ですから、世の中に立ちてかひある人は、社会に出て、心を交わし合い、支え合える仲間や友達がいて、生き甲斐、自己効力感をもつ人ということででしょう。
 そのような人が、真の意味でグレイトです。

 3つ目は、人と生きなむの、なむ、について。
 二通りに解釈できます。片方は、歌い手が学生の皆さんだとして、自らが、何かを実践・実現しようとする強い意志、すなわち「私は、立ちて甲斐ある人として生きてゆきます」を表します。もう片方は、歌い手が教職員だとして、相手に対して自分の思う通りのことを実践・実現して欲しいという願い、これを誂えといいますが、「立ちて甲斐ある人として生きて下さい」を表します。
 本学の学園歌は、「なむ」の魔法により、一つの短歌で、学生と教職員、学生同士、教職員同志の思いが響き合う一首完結の相聞歌といえます。私はこの、「なむ」の魔法を前の理事長の十文字一夫先生から学びました。
 本学は学生の皆さんに寄り添う教育を大切にしていますが、学園歌に込められた一首からなる相聞歌の精神が寄り添う心に通じます。本学の学びの中で、教職員からの寄り添いを感じて下さったのではないでしょうか。皆さんが社会人として成長して行かれる過程で、他者に寄り添う心をさらに磨いて下さるようお祈りします。
 そして、学園歌は皆さんの成長を見守り支えて下さったご家族と皆さんの間の相聞歌でもあります。

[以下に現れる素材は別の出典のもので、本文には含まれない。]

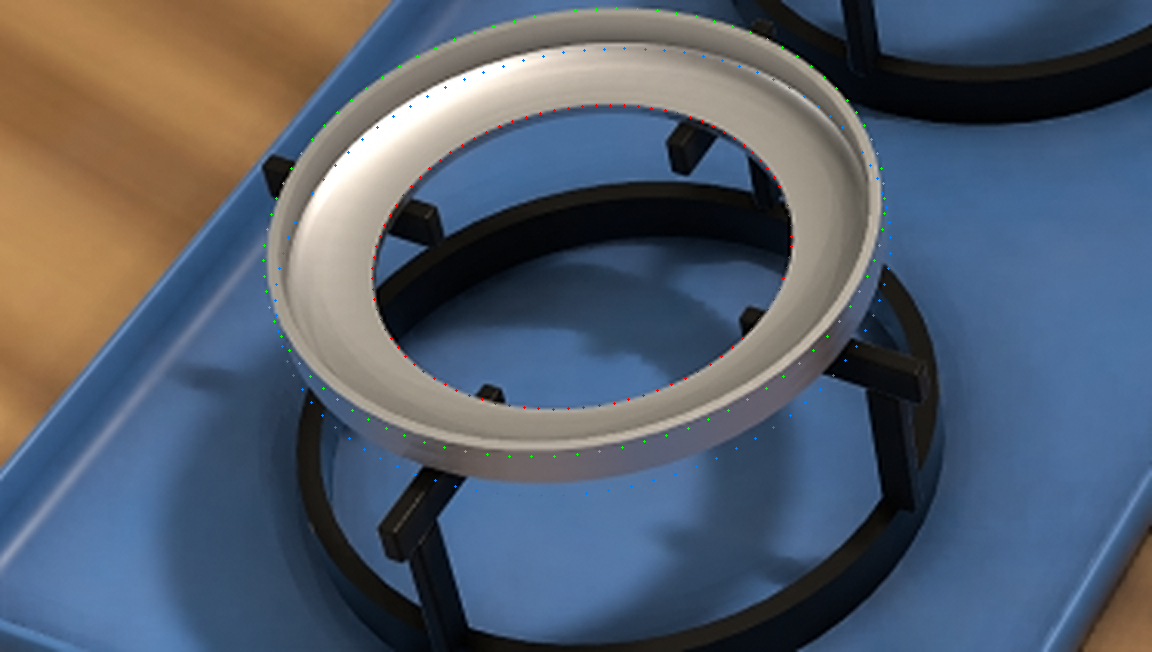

 最後になりますが、暫らく置いてきたグレイトの話に戻ります。MAGAのグレイトではなく、The Great Stone Faceのアーネストを真の意味のグレイトとするなら、学園歌の世の中に立ちてかひある人がまさにそれにあたります。
 そして、「なむ」の魔法を考慮すると、学園歌では、“Make Yourself Great”  「あなた自身をグレイトに」という教職員の誂えに対し、“Make Myself Great”  「私自身をグレイトに」という、学生の皆さんの強い意志の応えが交響しています。
 皆さんはこれから、社会人として自らを鍛え続け、成長する過程で、自己効力感を感じ、生き甲斐をみつけ、グレイトな人に近づいていって下さると期待しています。

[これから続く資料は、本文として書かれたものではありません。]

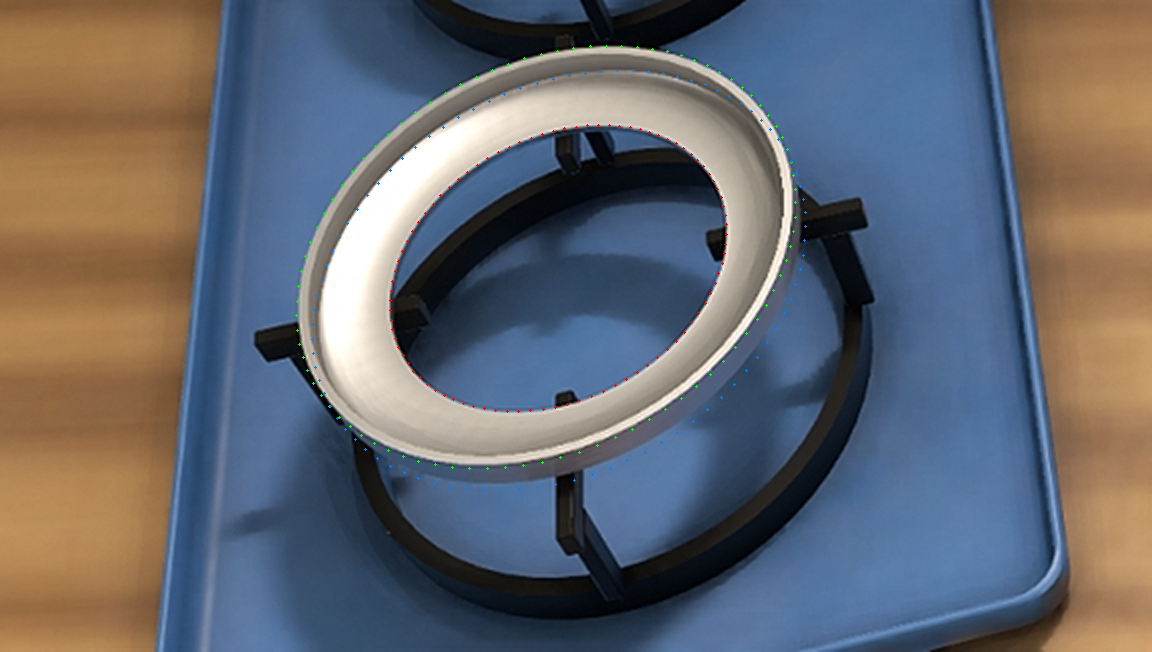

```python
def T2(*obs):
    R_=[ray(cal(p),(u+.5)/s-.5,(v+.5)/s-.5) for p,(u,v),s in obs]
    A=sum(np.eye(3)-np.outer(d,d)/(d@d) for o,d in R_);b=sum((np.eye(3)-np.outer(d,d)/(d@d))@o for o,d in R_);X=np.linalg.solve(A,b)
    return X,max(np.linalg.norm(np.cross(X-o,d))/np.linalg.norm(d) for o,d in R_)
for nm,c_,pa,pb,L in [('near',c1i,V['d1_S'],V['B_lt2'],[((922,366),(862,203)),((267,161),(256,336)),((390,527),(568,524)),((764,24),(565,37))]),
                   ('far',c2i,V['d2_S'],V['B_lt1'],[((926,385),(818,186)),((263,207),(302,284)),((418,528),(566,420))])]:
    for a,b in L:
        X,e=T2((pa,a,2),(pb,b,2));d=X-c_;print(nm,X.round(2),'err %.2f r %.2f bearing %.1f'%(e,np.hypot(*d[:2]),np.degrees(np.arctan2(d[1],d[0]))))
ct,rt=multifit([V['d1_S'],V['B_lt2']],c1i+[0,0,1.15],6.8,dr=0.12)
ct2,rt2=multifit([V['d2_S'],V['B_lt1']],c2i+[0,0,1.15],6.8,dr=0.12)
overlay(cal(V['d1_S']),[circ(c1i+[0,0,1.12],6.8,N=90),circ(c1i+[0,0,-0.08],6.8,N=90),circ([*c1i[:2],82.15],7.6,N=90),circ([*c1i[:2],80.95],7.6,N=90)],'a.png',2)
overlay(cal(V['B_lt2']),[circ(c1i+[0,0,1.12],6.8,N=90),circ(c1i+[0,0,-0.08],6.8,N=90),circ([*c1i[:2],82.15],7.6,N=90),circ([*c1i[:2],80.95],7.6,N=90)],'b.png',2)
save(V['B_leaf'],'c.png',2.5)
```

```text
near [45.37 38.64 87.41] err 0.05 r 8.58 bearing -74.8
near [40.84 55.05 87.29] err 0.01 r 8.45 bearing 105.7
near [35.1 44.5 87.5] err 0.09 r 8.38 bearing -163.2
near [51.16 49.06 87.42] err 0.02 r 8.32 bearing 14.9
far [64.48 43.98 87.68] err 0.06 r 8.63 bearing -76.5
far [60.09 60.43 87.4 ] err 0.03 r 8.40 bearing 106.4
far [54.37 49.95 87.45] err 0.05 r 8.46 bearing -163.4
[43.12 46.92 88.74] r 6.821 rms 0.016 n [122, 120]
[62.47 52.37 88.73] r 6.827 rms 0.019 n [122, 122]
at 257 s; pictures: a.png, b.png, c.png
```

 そして、本当の最後です。私からの誂え“Make Yourself Great.”に対して、皆さん一緒に大きな声で“Make Myself Great.”唱和してお応えください。

(式典では、学長からの“Make Yourself Great.”に対して、卒業生は“Make Myself Great.”と大きく唱和しました。)

 どうもありがとうございます。
 これをもって、私の式辞といたします。


*志村学長追記:私からの誂え”Make Yourself Great.”に対して、皆さんが元気よく”Make Myself Great.”としっかり唱和して下さいました。とてもありがたく嬉しかったです。